Summary
An inexpensive, high capacity, offsite backup server that you can stick just about anywhere and access from home. Rsync can be used to synchronize with a local system, and rsnapshot can provide snapshot capability. The server is built with an Orange Pi PC board which provides plenty of CPU power for a backup server while using little power and costing even less than a raspberry pi.
Concept
For several years I used Amazon S3 as an offsite backup system for my home file server. In my home, each PC backs up to the local file server which then does a periodic sync with the offsite system. As my backups grew larger, Amazon S3 stopped being a good fit due to the per gigabyte-month cost. At that point the cost of 1TB storage VPS had come down so I switched to that solution for about a year. I went through two different providers.
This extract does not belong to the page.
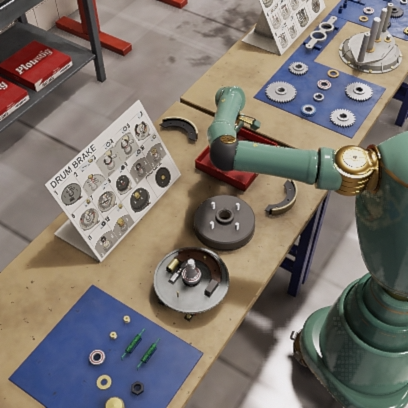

I started with ByteOnSite which was great (doesn’t appear to be active right now), then switched to Time4VPS which was a bit cheaper still and worked fine. In the end though, I didn’t feel like paying for their higher capacity plans as my server grew beyond 1TB.
Circumstances with my Xenserver installation forced me to purchase a 4TB USB disk to perform some backup and restore operations which led to a eureka moment for me, why not run my own backup server with a Raspberry Pi!? I could stash the server at work where bandwidth is plentiful and my bosses are totally OK with this sort of arrangement since a few other guys run a server or two up here. Mine would actually be the lowest power and lowest resource usage of the bunch and utilize zero rack space. In the end I came up with the following.
Backup Server Hardware
- Orange Pi PC Kit from Aliexpress: $25 (With Shipping)
- Orange Pi PC
- Orange Pi Case
- USB Power Cable
- Orange Pi PC Heatsinks: $5
- 8GB Micro SD card: $7
- USB Power Adapter 2.4A: $6
- Wester Digital MyBook 4TB: $119
Total Hardware Cost: $162
I bought the heatsinks thinking that the Orange Pi was rebooting due to overheating under load. Further troubleshooting revealed that the issue was actually due to the 1A USB power supply I was using. If you are undertaking a similar build I would say that the heat sinks are definitely optional while the 2A or higher power supply is definitely required. The hard drive needs to be big enough to mirror your local content and any extra space can be used for snapshots. As with all hard drives, larger is better.
Backup Server Software
For software I wanted a standard Linux distribution and lucked out when I found Armbian. If I hadn’t found Armbian I wouldn’t have even bought the Orange Pi PC board because messing around with a proprietary kernel fork on my own sounds like the opposite of fun. Since Armbian supports pretty much all Debian packages I was able to build my backup server with pretty basic tools such as rsync over SSH and OpenVPN.
I utilized NTFS-3G for access to the NTFS formatted USB hard disk. The reason I chose NTFS format for the hard disk was to allow for quicker access to the disk in a restore scenario. NTFS-3G provides read-write access to NTFS disks while built in kernel drivers generally only allow for safe read access.
The only exotic thing I did was to use an OpenVPN tunnel established by the server to my firewall to access the Orange Pi from my home network. Rsnapshot is used to do snapshots for now, but I am concerned that growing utilization will ultimately force me to go back to a pure mirror without snapshot capability.
The current Armbian build for the Orange Pi PC can be found here. My server is based on an older Debian based build. Debian based builds can be found in the Armbian Archive.
Configuration
First, I installed Armbian on the card. You can follow the detailed directions here. If things haven’t changed a 4GB card would also suffice.
Then, I installed and configured NTFS-3G in Armbian.
apt-get install ntfs-3g
Then I added my USB drive to fstab to mounted on boot. After editing my /etc/fstab looks like the following:
LABEL=4TB-USB /media/4tb ntfs-3g defaults 0 0
The LABEL tag corresponds to the NTFS colume label.
The OpenVPN tunnel back to my home network was established as discussed in this previous post.
Syncing from home server to the backup server is handled with rsync. If you don’t have a bandwidth cap you would be wise set a cron job to run the rsync to offsite weekly. Since I have a data cap I still handle the sync manually to make sure I don’t go over my bandwidth cap.
Rsnapshot is run on the backup server and maintains a 1 week and 1 month snapshot. My disk usage is growing so I may not be able to keep snapshots indefinitely without moving to a larger drive.
Results
I can say after about a year that I love my Orange Pi backup server and have had zero issues with it. The VPN has been stable and always re-establishes without issue. The Orange Pi itself is rock solid and has never had any freezes or reboots since I gave it the power supply it needs. The only real issue is that my Internet has a monthly cap so I have to be careful not to run a full sync if Internet usage has been high.
NTFS on linux is a huge performance penalty. Just compare by yourself with extX. As for VPN hardware crypto for H3 arms is also somewhat WIP…
Yeah, the whole setup is performance limited by those factors, but during normal backup tasks CPU is below 50% and reads and writes are limited more by USB than the file system. All things considered, I am fine with the performance trade offs.